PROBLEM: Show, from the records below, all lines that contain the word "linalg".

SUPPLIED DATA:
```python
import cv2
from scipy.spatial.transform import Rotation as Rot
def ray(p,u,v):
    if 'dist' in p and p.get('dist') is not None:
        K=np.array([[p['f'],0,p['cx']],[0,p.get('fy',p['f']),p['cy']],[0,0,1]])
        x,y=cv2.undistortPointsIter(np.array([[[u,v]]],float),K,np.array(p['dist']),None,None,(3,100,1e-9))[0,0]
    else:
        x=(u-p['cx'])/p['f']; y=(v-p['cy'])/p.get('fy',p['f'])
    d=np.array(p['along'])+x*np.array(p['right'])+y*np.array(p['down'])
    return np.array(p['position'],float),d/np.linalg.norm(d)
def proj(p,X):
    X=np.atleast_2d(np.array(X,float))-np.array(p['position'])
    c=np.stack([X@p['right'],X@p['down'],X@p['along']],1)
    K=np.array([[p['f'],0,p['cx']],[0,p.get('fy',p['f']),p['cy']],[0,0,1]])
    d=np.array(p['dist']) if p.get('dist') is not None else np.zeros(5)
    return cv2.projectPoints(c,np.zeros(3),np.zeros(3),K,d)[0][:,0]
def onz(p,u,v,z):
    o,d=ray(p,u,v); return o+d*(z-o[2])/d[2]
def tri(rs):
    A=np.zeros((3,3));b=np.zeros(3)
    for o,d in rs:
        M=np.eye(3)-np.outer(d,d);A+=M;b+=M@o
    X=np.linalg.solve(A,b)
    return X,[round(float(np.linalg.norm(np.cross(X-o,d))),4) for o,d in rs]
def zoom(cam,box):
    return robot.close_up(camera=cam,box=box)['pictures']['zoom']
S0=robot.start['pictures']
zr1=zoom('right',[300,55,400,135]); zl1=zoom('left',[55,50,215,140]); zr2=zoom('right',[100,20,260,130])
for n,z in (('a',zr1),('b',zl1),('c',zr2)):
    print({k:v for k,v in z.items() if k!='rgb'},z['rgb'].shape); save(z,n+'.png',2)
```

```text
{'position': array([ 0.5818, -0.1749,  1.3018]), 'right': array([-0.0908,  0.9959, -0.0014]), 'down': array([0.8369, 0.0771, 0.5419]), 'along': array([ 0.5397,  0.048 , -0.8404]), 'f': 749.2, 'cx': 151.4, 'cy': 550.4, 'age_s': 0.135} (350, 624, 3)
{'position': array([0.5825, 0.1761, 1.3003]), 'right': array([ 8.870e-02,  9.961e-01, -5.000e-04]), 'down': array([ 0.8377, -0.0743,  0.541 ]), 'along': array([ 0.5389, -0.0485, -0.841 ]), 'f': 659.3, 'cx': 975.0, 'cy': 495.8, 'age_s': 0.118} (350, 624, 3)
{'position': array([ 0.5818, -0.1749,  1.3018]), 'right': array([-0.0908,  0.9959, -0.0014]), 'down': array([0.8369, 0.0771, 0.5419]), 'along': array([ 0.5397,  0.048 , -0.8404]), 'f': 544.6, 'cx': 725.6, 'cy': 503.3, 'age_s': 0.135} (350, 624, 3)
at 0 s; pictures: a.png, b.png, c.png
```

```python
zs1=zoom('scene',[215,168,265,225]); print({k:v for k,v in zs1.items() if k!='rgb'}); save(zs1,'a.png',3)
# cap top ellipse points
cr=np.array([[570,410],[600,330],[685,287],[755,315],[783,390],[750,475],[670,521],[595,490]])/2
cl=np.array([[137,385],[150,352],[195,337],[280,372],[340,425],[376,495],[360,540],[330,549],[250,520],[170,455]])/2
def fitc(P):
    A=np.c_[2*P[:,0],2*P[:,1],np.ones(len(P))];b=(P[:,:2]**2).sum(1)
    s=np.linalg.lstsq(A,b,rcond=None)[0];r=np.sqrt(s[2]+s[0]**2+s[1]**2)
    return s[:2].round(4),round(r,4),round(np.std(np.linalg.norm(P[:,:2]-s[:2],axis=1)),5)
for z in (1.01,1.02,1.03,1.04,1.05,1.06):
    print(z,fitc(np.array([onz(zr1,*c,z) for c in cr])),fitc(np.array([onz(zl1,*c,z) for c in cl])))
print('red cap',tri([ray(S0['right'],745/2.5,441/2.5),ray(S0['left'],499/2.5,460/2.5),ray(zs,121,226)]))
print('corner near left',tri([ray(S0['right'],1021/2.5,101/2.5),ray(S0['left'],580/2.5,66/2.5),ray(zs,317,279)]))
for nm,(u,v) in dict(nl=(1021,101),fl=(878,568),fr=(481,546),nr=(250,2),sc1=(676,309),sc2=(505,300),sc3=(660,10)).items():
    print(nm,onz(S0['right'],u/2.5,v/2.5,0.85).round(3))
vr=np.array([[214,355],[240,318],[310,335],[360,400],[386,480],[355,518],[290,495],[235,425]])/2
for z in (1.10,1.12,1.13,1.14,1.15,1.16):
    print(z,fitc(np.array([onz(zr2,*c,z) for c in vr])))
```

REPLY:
    return np.array(p['position'],float),d/np.linalg.norm(d)
    X=np.linalg.solve(A,b)
    return X,[round(float(np.linalg.norm(np.cross(X-o,d))),4) for o,d in rs]
    s=np.linalg.lstsq(A,b,rcond=None)[0];r=np.sqrt(s[2]+s[0]**2+s[1]**2)
    return s[:2].round(4),round(r,4),round(np.std(np.linalg.norm(P[:,:2]-s[:2],axis=1)),5)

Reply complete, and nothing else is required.